The rotation into risky assets is happening at an uneven pace in the markets.
In cryptocurrency, Bitcoin [BTC] increased by 17% in the second quarter. However, the price structure still reflects consolidation rather than expansion.
From a technical perspective, BTC remains 35% below its peak of $126,000, with persistent resistance in the $80,000 to $85,000 range preventing a move to price discovery despite improving broader risk sentiment.
In contrast, US equities show stronger capital absorption. From a technical perspective, the NASDAQ index is up more than 22% so far in the second quarter, while the S&P 500 hit an all-time high of 7,400 on May 8.
This difference is largely driven by liquidity, as more than $10 trillion has flowed into US equities in about a month, reinforcing the ongoing upward momentum.


Within this context, the view that stock markets influence Bitcoin flows is gaining credibility.
The capital flow data on the crypto market in particular reinforces this dynamic. In the same monthly period, approximately $300 billion in digital assets arrived, pushing the TOTAL market cap above $2.6 trillion.
While notable, these inflows remain modest compared to equity market inflows, suggesting that liquidity dominance currently favors traditional risk assets.
Naturally, the most important question arises: is Bitcoin’s breakout above the $85,000 resistance level on hold?
The strength of STRC fuels expectations of corporate Bitcoin accumulation
Given Bitcoin’s growing institutional momentum, the strength of the stock market creates a double liquidity effect.

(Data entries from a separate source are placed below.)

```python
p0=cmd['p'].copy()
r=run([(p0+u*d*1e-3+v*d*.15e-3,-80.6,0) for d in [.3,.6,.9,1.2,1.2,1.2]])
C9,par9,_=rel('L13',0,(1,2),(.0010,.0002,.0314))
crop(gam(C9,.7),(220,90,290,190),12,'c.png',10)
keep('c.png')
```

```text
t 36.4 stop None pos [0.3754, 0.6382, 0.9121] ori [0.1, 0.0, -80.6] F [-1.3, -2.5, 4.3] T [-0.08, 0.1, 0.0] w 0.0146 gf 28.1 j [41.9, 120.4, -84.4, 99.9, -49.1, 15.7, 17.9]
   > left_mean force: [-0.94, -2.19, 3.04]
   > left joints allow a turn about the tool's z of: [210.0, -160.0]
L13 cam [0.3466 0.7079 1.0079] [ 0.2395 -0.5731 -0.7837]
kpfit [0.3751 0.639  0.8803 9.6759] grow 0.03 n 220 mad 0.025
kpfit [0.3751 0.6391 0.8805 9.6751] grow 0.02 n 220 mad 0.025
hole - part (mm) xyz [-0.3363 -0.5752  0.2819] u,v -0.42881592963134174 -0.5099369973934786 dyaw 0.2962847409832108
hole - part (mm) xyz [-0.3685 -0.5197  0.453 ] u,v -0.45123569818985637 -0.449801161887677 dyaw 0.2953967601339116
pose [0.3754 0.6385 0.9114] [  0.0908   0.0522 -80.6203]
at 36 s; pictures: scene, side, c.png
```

On the one hand, capital rotation into stocks limits immediate cryptocurrency inflows, limiting Bitcoin’s short-term expansion.
On the other hand, stronger liquidity on Wall Street improves the environment for raising capital for corporate Bitcoin government bonds, indirectly supporting BTC’s future accumulation.

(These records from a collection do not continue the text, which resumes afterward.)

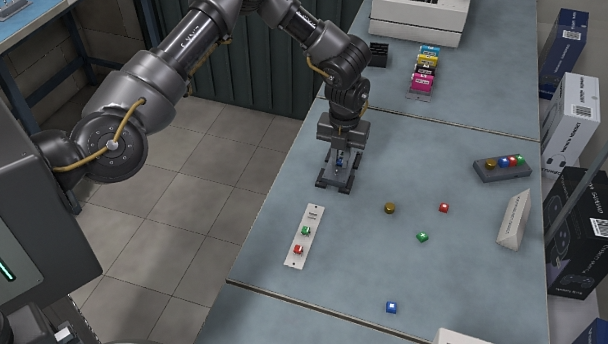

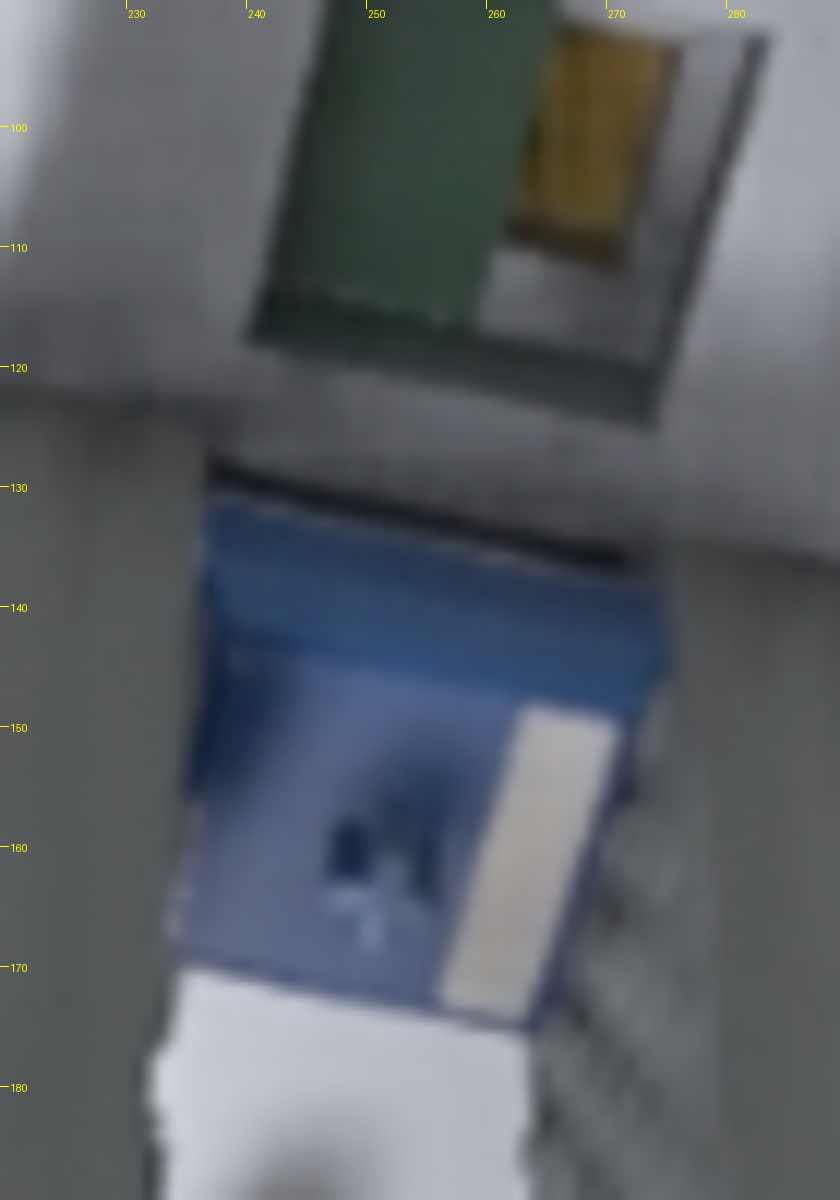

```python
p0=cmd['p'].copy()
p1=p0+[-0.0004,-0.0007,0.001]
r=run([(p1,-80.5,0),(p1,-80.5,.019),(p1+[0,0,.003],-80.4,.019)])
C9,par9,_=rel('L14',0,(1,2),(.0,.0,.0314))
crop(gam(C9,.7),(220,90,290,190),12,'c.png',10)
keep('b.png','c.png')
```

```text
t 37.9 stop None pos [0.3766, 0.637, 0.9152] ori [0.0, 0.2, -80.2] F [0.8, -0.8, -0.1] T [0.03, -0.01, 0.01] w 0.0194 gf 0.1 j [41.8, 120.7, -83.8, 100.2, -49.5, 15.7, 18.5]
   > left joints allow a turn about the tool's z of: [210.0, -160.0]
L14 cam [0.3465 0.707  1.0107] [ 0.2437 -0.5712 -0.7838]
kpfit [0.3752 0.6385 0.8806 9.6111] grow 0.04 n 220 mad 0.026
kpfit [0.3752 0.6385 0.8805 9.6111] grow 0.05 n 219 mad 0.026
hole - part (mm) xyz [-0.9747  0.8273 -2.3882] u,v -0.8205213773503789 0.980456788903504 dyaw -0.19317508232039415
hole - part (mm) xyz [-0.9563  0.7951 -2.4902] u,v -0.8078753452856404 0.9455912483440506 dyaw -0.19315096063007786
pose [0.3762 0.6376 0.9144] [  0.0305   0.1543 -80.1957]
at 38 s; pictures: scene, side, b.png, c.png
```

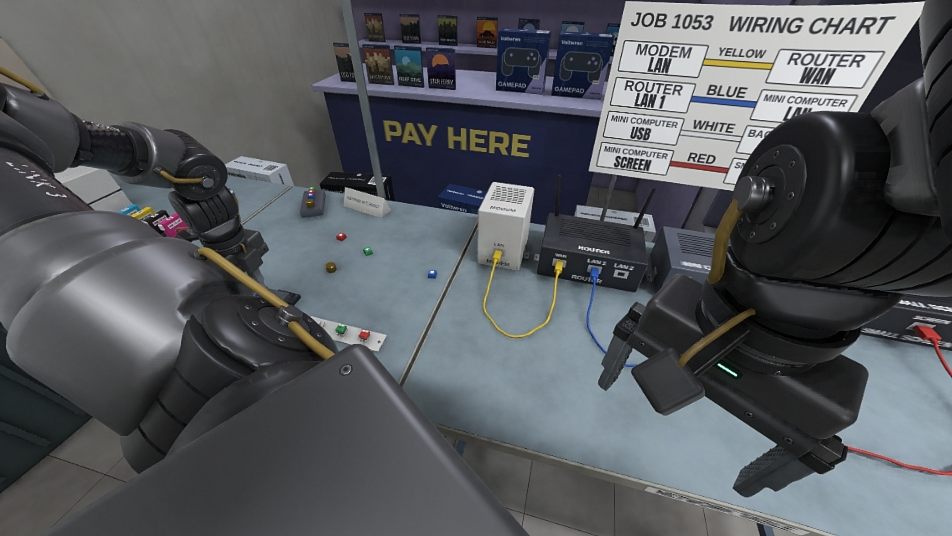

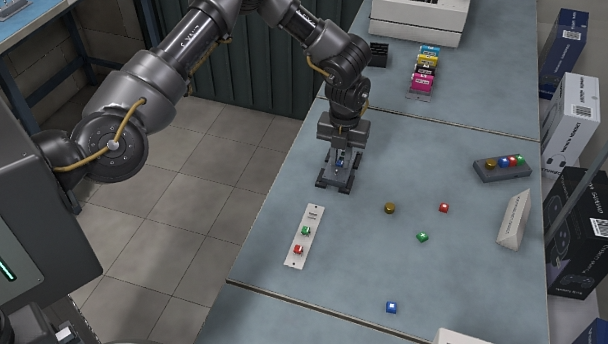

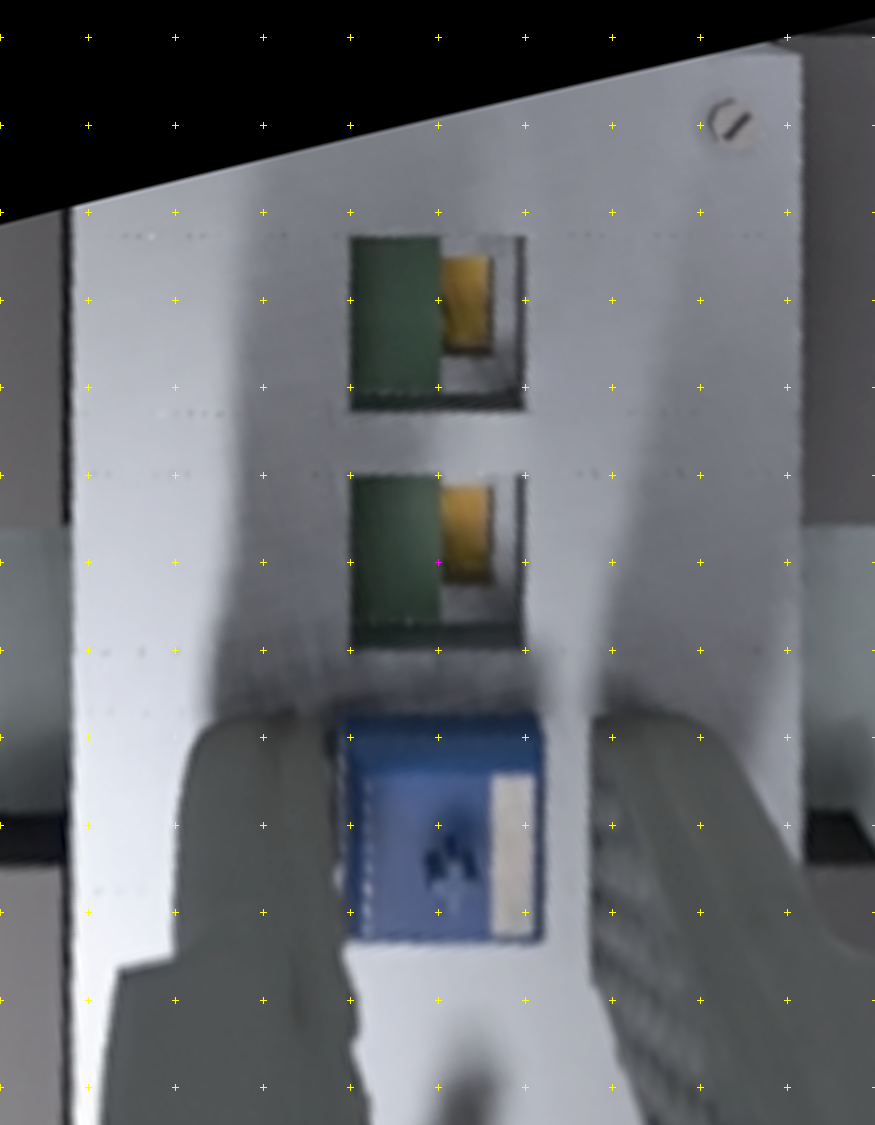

The Stretch Index (STRC), associated with Strategy (MSTR), reflects this relationship in real time. In a recent post on
Despite visible supply overhead, STRC continues to trade tightly around this range, suggesting strong institutional demand is absorbing available supply even as broader crypto market liquidity appears limited.


As a result, the markets took off quickly anticipatory a potential upside move in STRC.
Historically, sustained trading activity around the $100 threshold has coincided with increased Bitcoin purchasing as capital raised through STRC-linked flows was deployed into BTC.
With stocks gaining momentum amid strong inflows, improving market conditions could support further Bitcoin accumulation as STRC remains strong around this level.
This in turn strengthens the case for a Bitcoin breakout above $85,000 despite limited crypto liquidity.
Final summary
- Stock markets absorb most of the liquidity, slowing Bitcoin’s breakout as capital rotation favors traditional risky assets.
- STRC’s strength signals potential corporate BTC buying, suggesting Bitcoin could still break above $85,000 as institutional accumulation increases.